Green News

Veterans Day Remembrance

Veterans Day Remembrance
Veterans Day Remembrance

In high school my father convinced his mom to pay for private French lessons, what I imagine to be an unusual request of an only child to his widowed mother in Pittsburgh PA. After graduating college in1938 my father took these language skills to travel in Europe, an activity I imagine myself doing. Instead I traveled around the Caribbean and South America after high school. My mom gave me eighty dollars and a backpack for my graduation present. After attending four high schools in four years Mom knew I had no interest in heading to college from high school like both she and my father had.

It was WWII that brought my father back to the U.S. and then enabled his return to Europe.  As part of the mandatory draft, James M Eichelberger, Eich as my father was known by friends, enlisted in the U.S. Army as a private.  He recorded his occupation as a writer, editor and reporter, skills he would put to use deceiving our enemy. Eich became an expert in what was then called black and grey propaganda. Black propaganda was totally made up stories, what would be called “fake” news today, whereas grey propaganda had elements of truth to it. 

I know very little about his service to war besides the few references he made in the letters he wrote me between 1982 and 1989. I have these twelve typed letters in plastic sleeves ordered by date in a three ring binder now. Upon the occasion of reflecting on what Veterans Day means to me I have opened the notebook to the following that he typed to me on December 15th,1987.

I know my mother kept all my letters from World War II and they could be a gold mine. My mother copied them and sent some around to friends, here, there and elsewhere. Art John found about ten of them in an old trunk of his and I am impressed with my powers of observation and expression then. Alice has them and there must be a couple hundred pages of what is now history.” 

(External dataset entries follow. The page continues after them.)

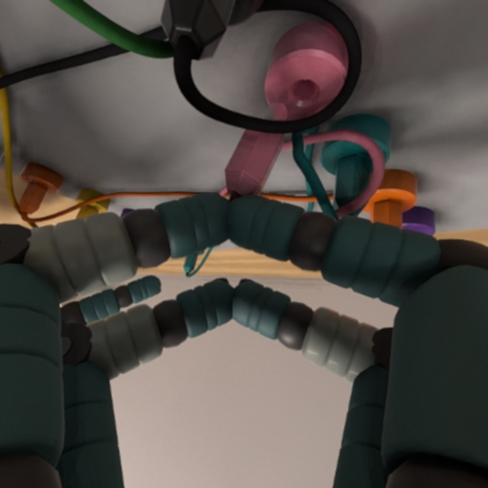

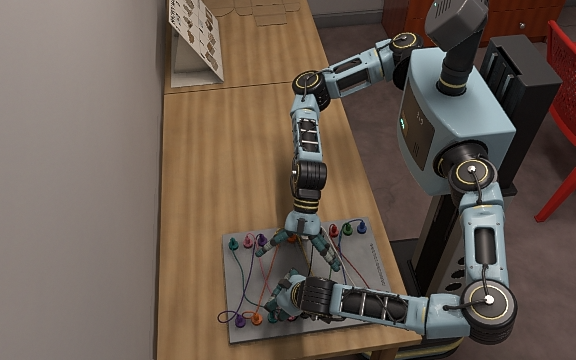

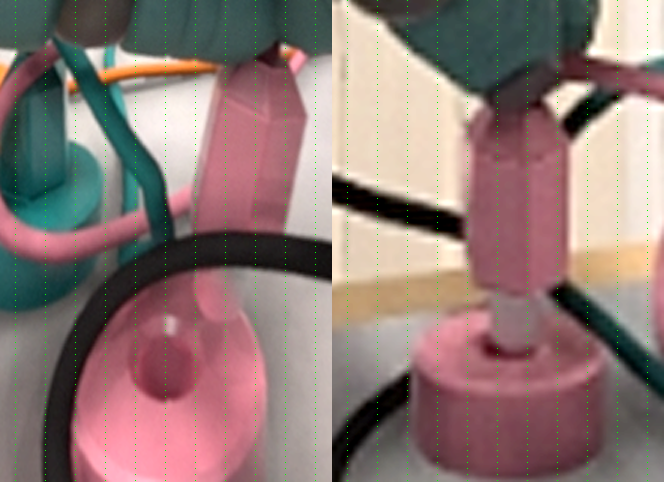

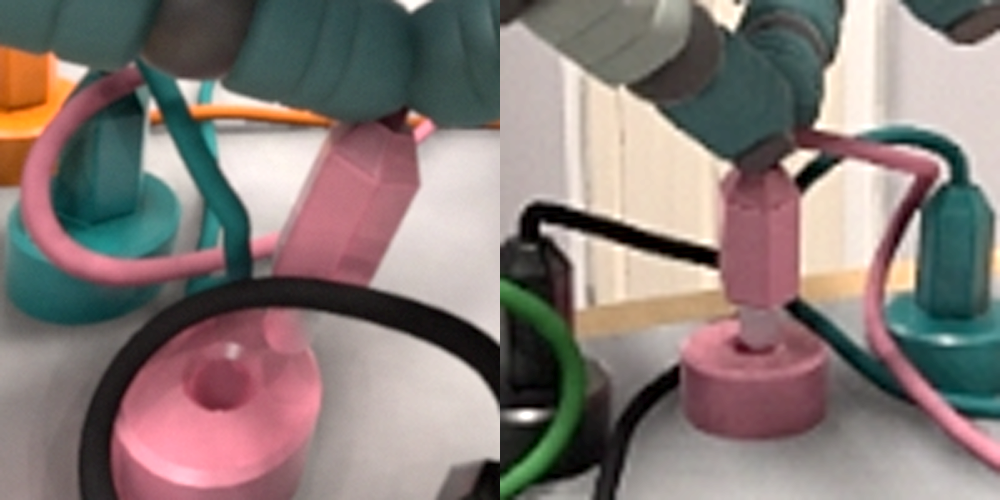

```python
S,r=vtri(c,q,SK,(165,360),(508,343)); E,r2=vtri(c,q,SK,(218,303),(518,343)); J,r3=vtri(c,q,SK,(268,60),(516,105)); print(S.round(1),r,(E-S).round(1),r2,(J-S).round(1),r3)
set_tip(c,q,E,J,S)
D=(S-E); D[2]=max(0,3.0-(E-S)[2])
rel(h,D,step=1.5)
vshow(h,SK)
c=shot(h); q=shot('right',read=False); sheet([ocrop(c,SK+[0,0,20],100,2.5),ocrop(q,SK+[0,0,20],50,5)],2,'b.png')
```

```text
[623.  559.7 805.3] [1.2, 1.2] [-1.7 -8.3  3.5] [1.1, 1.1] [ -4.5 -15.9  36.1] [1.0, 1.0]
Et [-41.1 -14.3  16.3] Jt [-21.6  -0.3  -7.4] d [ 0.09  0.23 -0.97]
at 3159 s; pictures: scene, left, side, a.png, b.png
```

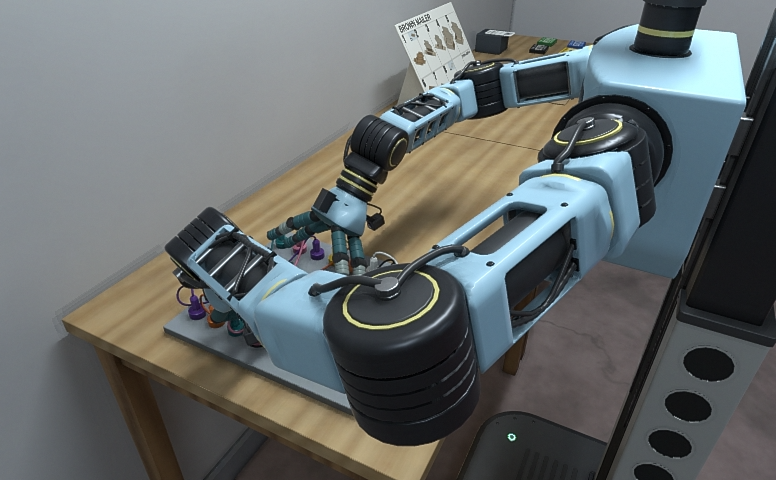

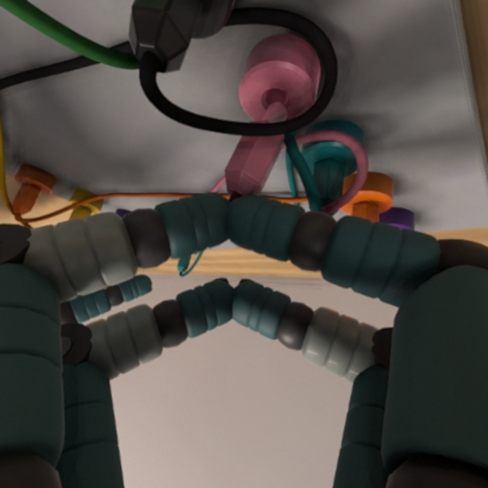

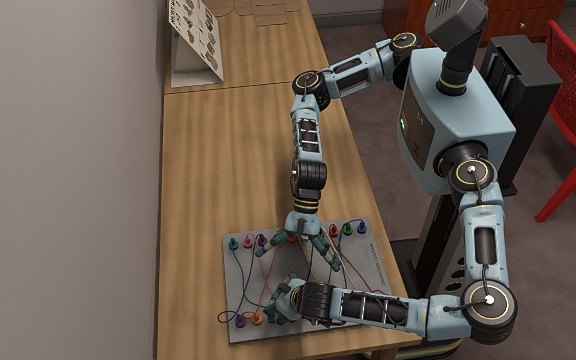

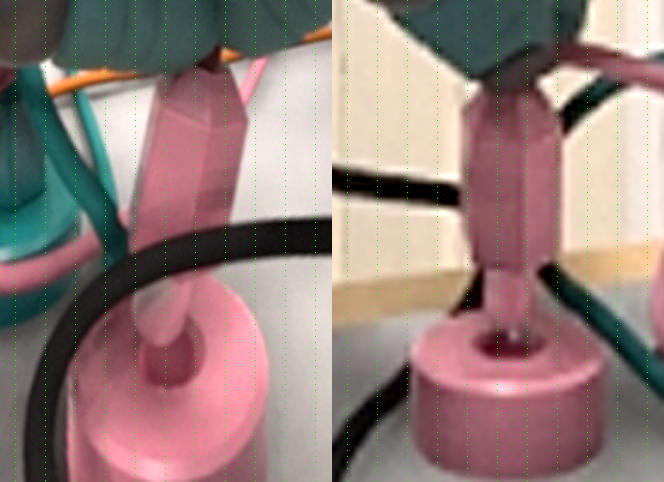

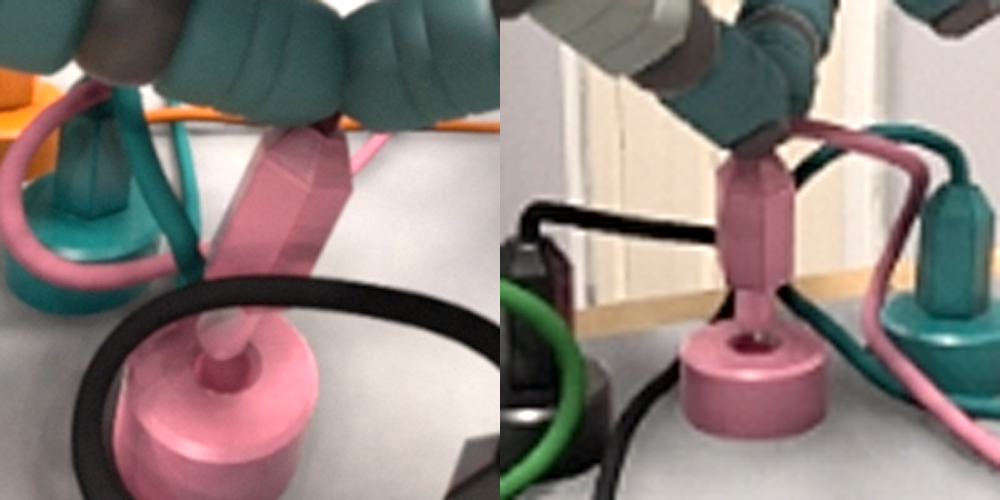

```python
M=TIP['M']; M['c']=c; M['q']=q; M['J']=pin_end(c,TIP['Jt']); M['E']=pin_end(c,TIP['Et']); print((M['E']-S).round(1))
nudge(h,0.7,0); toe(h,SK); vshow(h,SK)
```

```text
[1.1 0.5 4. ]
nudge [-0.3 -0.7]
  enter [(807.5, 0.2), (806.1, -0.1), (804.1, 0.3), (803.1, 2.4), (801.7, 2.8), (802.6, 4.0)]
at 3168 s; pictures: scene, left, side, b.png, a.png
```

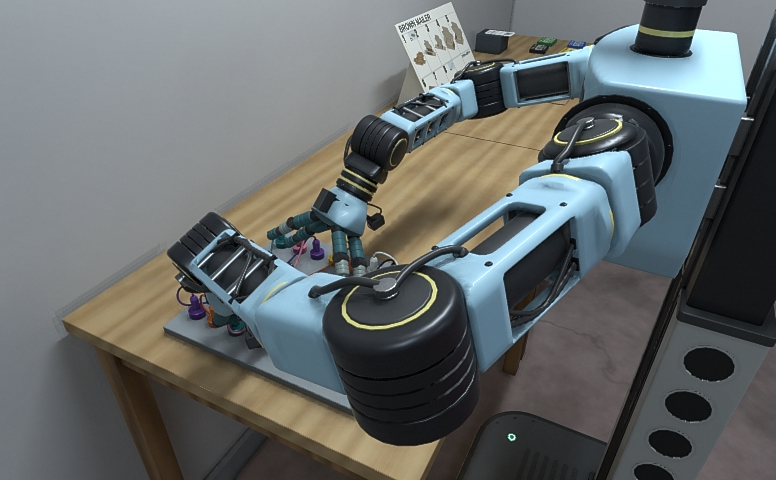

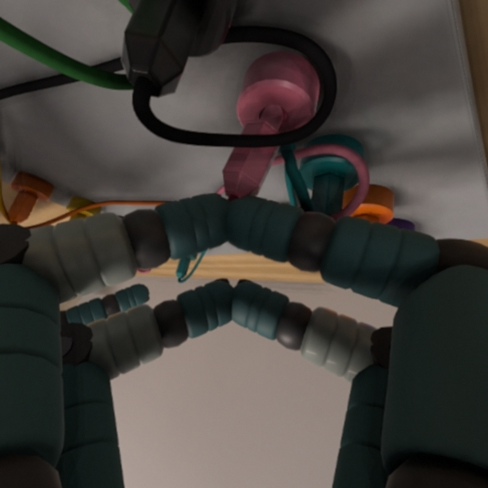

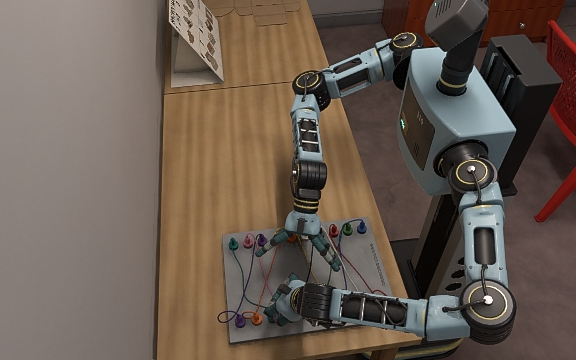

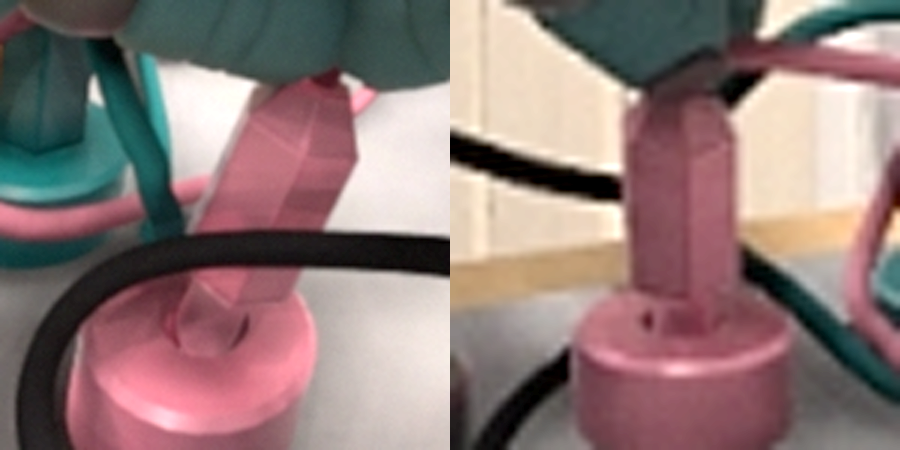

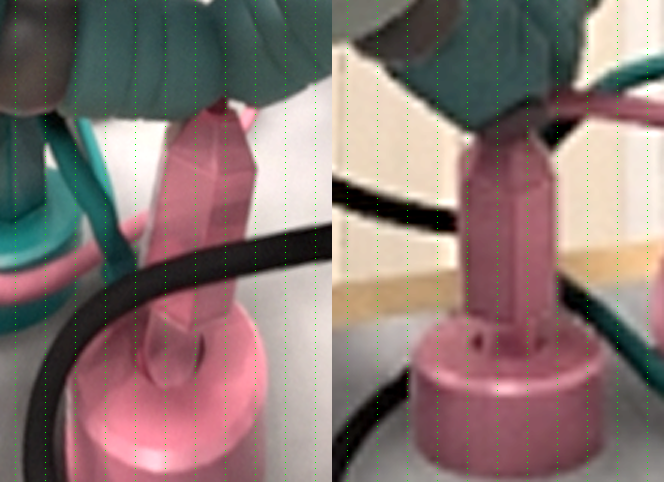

Art John was a friend of my father’s who was to have the autobiography my father had been promising me a copy of for years. Alice is my mother and the wife he unexpectedly abandoned when I was six years old. My dad’s mom, my grandmother, died suddenly, just a few months before my parents married but Eich makes little mention of what happened to all the letters he had written to her during the war except to say my mom had them. None of the war time correspondence from my father surfaced after either of my parents’ deaths.

Veterans Day is another jab to my heart. Eich certainly understood the importance of the history he was a part of. But I ignored the opportunity to ask him directly about the stories haunting his head and those he had committed to the page. Earlier in the same letter his wrote;

I do not make carbons because this new machine isn’t good at it; but I sometimes have things Xeroxed in a shop around the corner. I am writing on a Canon S-58 and am thinking of getting a Canon photo copier. Both are Japanese electronic wiz gadgets and I think I need them. I should make copies of what I write.

Yes, I think now, you should have made copies and left them in manila envelopes with my name on them. A few months later, on February 20 1988 in another letter to me my father wrote:

I have been working pretty hard, particularly on the autobio, which is in the form of a journal: daily entries of current interest and a daily raid of my recollection of people, places and events. It’s astounding what the mind can dredge up; I am almost at page 300 and I am far from finishing WWII. I was only a little fish of a captain but I swam just under the waves made by the big names of the epoch. I was in England, North Africa, France and Germany and saw everything but the surrender. Where was I then? Probably in bed with the wife of the Archbishop of Canterbury. I drank vodka with Russians. Does anybody in your generation ever think of the retreat from Dunkirk and what it meant? It’s right for flower children to deplore war but it’s not so bad if you’re lucky. 

I do deplore war. In fact I was arrested on the Capitol steps in Washington, DC protesting the Vietnam War as part of the 1971 May Day demonstrations. But I am glad that my dad feels he was lucky.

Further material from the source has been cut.